Rolling Stone also noted that Wallen has been very busy with others. Charitable Initiatives: He performed in Georgia for the Brett Boyer Foundation in June and launched the More Than My Hometown Foundation in July to “help children, teens and teens find families who can provide warm and welcoming homes. magnets ”. Then, in September, he participated in a benefit concert with other country stars like Dierks Bentley, Cole Swindell and Breland that raised $ 725,000 for flood victims in Humphreys County, Tennessee.

The magazine said Wallen’s management had not made him available for comment. Page Six has also contacted his team.

TMZ posted a video in February of Wallen drunk telling a friend to “take care of that asshole” after a night out in Nashville. He later told Strahan, 49, that the video was taken at “72 hour from a 72 hour bender.”

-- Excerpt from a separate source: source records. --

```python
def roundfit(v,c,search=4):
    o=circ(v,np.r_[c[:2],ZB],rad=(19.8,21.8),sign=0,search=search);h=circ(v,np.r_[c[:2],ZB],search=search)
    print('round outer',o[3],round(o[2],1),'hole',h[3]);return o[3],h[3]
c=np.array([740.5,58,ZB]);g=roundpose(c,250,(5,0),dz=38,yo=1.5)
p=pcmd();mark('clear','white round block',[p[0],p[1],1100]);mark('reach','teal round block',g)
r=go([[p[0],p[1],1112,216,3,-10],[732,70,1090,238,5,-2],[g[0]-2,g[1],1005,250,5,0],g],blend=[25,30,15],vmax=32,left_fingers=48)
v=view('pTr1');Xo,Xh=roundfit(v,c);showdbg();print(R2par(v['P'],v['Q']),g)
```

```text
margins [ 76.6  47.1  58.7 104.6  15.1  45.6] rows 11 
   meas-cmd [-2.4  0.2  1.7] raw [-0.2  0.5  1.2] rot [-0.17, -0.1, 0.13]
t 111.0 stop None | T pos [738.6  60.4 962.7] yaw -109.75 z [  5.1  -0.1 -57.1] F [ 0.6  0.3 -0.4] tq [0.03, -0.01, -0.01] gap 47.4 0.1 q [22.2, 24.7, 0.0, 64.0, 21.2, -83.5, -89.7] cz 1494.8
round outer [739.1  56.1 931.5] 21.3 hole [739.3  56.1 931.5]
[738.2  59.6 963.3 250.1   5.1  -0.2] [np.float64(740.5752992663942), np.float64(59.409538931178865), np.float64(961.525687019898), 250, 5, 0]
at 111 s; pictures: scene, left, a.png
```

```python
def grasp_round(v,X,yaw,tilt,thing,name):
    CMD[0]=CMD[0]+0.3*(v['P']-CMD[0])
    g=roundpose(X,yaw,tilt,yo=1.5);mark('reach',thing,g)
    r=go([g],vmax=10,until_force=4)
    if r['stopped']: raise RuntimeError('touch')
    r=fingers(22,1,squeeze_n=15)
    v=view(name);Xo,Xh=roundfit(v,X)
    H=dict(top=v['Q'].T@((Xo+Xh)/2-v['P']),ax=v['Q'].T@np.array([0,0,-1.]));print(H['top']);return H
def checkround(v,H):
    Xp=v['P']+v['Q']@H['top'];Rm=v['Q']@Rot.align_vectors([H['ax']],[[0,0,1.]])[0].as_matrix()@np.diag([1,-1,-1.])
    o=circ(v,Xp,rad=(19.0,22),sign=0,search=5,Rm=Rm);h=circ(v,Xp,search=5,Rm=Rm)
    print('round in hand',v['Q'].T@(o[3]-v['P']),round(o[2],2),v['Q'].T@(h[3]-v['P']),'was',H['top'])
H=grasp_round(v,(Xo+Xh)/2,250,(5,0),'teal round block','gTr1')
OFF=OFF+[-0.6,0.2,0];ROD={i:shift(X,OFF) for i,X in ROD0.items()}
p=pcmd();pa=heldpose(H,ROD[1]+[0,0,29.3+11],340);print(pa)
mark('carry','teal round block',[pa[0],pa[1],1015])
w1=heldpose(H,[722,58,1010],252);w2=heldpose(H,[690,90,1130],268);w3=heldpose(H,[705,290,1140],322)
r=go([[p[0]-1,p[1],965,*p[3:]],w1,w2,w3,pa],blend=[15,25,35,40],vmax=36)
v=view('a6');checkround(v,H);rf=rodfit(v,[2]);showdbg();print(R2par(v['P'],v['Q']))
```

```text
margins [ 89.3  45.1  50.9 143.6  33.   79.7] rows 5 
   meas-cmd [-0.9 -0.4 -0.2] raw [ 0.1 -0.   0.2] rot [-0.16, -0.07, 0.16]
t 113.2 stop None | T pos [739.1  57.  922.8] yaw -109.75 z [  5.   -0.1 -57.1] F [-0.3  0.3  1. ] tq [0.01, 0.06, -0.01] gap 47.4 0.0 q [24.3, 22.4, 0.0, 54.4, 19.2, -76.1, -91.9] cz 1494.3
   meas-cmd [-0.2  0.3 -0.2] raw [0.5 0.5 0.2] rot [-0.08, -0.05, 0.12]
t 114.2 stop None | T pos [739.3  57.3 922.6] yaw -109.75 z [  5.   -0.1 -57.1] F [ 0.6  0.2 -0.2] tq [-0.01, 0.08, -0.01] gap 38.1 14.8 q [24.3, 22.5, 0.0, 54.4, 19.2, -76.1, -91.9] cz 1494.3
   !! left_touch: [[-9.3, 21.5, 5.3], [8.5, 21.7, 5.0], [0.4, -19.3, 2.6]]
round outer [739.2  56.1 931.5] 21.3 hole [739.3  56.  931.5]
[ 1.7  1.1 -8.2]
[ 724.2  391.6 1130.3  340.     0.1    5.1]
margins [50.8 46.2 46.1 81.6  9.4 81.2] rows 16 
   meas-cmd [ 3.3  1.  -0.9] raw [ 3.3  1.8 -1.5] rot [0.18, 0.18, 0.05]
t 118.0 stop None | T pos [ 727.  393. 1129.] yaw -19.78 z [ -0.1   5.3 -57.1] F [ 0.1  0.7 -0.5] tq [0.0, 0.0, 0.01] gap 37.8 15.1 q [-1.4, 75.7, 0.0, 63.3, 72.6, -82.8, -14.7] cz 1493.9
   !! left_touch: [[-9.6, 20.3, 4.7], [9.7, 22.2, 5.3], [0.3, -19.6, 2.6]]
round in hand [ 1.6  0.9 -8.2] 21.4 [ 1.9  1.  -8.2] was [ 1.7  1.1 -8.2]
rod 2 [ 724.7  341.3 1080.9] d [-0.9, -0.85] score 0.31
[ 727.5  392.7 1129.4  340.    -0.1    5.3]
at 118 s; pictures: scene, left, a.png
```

Wallen was removed from WME following the scandal. CMT removed his videos, and the Academy of Country Music and the Country Music Association disqualified him from their annual awards show. But while his label, Big Loud Records, “suspended” his contract in February, he lifted the ban in May.

It wasn’t even the first time Wallen’s party had gotten him in trouble: he was pulled from the “Saturday Night Live” scene in October after a video of him at a bar without a mask surfaced in the middle. of the coronavirus pandemic.